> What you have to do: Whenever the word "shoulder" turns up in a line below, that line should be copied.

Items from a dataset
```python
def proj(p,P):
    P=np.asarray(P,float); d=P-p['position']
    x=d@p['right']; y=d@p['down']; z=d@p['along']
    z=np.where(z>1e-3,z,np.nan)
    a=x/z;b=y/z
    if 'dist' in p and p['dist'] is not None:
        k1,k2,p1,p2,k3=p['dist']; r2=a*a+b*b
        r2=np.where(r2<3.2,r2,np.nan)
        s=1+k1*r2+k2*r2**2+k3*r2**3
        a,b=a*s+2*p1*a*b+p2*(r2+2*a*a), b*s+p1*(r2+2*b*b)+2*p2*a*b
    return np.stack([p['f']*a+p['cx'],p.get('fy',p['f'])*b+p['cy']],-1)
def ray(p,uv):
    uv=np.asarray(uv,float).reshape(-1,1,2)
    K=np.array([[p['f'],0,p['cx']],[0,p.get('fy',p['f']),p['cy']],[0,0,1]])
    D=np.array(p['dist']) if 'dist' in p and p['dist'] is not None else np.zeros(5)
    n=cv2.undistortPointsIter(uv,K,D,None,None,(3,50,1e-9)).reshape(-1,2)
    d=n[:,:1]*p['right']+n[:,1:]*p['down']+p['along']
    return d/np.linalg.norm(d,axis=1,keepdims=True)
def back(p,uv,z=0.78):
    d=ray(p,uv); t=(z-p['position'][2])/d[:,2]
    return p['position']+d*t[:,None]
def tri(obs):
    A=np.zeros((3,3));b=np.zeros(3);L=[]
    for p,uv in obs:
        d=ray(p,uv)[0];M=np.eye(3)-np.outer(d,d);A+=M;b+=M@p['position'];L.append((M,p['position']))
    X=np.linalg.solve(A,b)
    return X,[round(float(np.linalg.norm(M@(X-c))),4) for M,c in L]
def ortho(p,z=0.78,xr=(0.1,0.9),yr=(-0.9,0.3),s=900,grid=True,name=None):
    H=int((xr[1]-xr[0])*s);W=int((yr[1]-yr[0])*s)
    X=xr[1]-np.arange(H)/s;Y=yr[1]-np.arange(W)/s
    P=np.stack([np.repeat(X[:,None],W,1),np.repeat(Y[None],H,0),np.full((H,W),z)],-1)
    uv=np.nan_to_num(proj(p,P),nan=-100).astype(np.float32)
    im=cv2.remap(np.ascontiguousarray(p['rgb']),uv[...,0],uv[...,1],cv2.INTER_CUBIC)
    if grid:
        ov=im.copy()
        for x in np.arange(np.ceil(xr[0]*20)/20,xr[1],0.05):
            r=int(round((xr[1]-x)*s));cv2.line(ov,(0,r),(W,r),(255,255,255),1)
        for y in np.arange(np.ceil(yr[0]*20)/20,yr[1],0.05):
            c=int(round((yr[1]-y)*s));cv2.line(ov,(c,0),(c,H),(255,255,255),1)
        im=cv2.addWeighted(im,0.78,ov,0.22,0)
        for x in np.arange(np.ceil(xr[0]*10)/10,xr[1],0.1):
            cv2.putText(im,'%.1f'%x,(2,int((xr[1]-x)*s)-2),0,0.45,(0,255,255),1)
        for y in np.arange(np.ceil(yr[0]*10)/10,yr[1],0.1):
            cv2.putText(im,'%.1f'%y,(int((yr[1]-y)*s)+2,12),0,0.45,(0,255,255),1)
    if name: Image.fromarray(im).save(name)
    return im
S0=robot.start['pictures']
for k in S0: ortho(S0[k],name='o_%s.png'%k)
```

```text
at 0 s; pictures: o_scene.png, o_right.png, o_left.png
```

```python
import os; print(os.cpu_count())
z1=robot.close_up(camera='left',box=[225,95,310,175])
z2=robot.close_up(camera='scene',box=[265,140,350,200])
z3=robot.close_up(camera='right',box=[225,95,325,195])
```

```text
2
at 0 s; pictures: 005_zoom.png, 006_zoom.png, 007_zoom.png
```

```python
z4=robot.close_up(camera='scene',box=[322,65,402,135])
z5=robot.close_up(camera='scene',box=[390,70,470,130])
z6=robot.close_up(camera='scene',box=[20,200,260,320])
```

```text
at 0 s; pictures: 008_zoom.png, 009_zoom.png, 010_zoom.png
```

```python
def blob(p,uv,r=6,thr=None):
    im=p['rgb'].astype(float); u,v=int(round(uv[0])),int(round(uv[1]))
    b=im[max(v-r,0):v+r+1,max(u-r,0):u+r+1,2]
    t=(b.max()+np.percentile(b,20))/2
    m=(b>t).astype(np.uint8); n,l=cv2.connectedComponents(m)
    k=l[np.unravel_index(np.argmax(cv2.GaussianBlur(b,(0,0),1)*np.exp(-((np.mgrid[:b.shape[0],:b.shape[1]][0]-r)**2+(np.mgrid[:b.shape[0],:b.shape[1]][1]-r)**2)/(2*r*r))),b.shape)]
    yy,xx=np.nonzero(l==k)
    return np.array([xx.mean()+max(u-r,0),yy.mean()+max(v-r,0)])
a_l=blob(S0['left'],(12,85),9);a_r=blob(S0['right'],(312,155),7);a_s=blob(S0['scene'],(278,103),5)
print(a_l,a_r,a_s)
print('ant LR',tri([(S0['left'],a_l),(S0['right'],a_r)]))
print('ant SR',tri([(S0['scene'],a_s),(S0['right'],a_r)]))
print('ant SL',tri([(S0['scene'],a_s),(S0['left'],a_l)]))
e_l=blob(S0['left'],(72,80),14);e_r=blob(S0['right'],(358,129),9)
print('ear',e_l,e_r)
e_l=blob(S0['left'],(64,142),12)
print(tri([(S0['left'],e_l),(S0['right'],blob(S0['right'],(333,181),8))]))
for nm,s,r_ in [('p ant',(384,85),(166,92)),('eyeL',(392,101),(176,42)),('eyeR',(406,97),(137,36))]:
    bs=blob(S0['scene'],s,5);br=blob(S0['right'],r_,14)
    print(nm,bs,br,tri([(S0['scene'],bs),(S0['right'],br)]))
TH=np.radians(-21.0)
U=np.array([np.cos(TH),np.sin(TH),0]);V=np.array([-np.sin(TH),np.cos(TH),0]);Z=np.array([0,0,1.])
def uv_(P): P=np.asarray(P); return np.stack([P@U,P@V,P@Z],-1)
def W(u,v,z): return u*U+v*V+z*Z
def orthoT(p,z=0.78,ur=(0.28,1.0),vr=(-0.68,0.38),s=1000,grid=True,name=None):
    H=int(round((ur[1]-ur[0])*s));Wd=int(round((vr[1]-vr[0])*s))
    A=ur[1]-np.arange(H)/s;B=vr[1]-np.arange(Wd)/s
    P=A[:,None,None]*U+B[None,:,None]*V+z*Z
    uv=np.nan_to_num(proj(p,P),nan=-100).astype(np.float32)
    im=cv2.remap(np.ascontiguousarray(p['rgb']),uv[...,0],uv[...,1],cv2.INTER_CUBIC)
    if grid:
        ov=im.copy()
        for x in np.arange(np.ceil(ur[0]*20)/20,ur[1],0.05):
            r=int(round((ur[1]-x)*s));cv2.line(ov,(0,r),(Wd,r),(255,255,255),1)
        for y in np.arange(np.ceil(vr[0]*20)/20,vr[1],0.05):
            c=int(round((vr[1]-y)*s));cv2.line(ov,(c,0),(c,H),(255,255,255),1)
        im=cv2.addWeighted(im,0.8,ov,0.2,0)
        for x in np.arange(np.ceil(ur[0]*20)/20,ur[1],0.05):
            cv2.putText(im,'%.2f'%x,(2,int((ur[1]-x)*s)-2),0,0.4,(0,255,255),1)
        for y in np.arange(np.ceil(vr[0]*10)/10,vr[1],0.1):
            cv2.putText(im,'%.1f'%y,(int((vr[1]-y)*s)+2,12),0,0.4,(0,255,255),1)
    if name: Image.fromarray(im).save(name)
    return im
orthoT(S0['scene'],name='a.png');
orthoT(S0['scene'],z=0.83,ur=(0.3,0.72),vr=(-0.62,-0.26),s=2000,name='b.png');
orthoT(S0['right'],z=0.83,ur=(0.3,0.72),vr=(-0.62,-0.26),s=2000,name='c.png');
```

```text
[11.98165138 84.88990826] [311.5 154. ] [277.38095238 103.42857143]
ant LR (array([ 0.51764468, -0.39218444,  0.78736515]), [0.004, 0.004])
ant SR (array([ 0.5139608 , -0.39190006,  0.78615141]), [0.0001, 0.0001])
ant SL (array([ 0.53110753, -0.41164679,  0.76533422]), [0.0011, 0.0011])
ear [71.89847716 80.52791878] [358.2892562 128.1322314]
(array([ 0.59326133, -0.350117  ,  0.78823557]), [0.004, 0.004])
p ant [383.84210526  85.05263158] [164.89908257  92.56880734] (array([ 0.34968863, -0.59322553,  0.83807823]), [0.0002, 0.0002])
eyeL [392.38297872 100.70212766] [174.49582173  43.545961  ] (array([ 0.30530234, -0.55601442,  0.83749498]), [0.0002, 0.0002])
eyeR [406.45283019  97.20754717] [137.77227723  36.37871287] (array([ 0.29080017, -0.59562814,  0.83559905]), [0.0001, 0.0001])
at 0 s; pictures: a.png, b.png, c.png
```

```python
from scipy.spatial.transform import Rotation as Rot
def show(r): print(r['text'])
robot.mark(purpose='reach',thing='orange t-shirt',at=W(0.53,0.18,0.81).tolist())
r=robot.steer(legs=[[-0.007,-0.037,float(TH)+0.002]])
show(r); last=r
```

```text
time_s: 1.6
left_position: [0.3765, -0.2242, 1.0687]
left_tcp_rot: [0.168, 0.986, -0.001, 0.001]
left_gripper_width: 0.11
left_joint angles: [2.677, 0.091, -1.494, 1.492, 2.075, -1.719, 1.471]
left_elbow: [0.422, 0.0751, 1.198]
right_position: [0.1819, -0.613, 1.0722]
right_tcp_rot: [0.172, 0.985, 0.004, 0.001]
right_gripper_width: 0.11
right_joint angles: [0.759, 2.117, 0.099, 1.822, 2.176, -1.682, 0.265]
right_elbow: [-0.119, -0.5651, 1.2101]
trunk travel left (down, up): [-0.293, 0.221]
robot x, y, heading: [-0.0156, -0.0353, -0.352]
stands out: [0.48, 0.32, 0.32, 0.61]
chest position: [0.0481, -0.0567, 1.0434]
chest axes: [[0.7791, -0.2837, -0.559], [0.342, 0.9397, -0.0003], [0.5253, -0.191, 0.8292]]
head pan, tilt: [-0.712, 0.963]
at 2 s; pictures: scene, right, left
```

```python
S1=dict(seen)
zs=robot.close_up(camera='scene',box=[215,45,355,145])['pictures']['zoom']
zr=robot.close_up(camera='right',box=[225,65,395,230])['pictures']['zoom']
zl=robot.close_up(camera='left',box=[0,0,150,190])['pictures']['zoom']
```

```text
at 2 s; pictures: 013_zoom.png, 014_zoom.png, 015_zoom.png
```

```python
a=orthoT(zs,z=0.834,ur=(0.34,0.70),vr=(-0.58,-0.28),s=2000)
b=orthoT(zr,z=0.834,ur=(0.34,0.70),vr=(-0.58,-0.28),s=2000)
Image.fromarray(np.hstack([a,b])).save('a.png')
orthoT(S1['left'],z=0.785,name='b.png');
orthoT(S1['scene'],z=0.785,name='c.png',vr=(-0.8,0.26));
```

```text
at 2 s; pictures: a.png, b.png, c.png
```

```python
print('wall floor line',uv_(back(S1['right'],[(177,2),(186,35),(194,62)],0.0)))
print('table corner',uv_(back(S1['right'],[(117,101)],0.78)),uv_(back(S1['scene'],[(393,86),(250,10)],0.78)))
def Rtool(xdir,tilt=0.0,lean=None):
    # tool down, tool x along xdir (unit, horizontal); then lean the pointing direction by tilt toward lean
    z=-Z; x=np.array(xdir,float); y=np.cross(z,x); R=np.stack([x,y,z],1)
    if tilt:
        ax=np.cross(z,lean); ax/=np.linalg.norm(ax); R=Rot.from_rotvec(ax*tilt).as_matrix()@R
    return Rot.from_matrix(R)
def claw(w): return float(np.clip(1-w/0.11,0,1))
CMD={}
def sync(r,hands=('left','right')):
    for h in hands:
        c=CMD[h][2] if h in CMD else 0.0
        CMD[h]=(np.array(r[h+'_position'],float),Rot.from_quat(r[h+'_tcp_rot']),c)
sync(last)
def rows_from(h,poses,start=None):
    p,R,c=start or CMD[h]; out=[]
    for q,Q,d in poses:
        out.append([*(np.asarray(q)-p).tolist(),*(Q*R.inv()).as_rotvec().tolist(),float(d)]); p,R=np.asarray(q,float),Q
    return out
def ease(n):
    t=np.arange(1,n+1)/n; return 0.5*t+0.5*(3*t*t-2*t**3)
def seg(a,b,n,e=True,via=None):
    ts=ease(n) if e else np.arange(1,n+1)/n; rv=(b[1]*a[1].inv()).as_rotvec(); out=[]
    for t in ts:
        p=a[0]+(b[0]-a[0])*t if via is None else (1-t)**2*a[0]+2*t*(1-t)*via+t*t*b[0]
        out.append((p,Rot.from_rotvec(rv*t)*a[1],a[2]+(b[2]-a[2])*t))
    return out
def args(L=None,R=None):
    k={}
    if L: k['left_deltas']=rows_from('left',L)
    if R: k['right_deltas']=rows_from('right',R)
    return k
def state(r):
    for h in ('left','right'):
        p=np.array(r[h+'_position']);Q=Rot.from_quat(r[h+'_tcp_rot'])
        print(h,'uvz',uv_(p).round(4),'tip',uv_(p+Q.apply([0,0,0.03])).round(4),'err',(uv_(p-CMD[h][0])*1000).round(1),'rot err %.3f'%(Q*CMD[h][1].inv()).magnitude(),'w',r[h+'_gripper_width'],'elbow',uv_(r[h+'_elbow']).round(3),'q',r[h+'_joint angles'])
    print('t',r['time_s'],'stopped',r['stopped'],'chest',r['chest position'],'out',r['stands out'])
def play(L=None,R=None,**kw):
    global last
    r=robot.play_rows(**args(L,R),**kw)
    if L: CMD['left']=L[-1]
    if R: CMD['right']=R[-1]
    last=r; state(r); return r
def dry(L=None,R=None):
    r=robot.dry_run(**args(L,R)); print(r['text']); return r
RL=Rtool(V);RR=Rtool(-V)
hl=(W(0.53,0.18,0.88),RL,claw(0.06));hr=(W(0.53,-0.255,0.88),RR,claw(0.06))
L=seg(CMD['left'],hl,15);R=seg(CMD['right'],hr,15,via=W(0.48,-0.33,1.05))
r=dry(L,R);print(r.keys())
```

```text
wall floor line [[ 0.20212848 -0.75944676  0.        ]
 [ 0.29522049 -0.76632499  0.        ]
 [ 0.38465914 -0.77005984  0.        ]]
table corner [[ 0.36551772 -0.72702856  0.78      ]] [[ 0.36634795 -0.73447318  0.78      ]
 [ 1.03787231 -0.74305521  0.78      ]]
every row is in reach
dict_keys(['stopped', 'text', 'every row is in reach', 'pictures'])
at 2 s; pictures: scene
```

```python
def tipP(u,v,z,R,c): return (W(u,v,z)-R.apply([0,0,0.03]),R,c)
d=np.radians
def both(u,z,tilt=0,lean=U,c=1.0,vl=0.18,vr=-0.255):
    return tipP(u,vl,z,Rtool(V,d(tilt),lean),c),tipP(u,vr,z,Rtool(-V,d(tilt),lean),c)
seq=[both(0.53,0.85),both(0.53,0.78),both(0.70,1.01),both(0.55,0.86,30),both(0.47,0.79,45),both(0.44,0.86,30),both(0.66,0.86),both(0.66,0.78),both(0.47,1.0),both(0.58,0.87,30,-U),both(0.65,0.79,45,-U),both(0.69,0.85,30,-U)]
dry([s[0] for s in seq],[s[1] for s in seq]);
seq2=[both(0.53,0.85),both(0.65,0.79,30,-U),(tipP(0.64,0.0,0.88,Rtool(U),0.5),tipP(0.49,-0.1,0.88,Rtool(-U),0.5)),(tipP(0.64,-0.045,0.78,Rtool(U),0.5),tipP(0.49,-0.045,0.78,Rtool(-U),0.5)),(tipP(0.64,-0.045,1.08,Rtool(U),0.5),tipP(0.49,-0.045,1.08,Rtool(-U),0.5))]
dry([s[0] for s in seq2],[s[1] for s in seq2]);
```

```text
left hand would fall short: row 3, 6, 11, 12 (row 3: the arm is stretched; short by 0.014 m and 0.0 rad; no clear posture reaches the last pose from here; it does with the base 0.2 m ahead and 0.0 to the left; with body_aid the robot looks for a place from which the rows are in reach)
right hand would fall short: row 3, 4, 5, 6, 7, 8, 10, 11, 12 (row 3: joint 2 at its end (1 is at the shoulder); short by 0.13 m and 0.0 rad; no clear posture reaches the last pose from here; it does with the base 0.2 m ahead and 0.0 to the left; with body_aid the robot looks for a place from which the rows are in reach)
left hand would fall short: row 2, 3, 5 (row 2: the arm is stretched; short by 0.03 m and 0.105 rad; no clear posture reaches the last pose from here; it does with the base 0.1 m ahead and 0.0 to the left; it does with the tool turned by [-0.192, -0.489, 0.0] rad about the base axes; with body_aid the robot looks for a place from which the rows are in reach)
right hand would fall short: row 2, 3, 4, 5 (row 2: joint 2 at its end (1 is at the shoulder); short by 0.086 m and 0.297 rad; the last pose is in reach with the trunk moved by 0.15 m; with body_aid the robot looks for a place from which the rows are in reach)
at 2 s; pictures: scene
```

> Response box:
right hand would fall short: row 3, 4, 5, 6, 7, 8, 10, 11, 12 (row 3: joint 2 at its end (1 is at the shoulder); short by 0.13 m and 0.0 rad; no clear posture reaches the last pose from here; it does with the base 0.2 m ahead and 0.0 to the left; with body_aid the robot looks for a place from which the rows are in reach)
right hand would fall short: row 2, 3, 4, 5 (row 2: joint 2 at its end (1 is at the shoulder); short by 0.086 m and 0.297 rad; the last pose is in reach with the trunk moved by 0.15 m; with body_aid the robot looks for a place from which the rows are in reach)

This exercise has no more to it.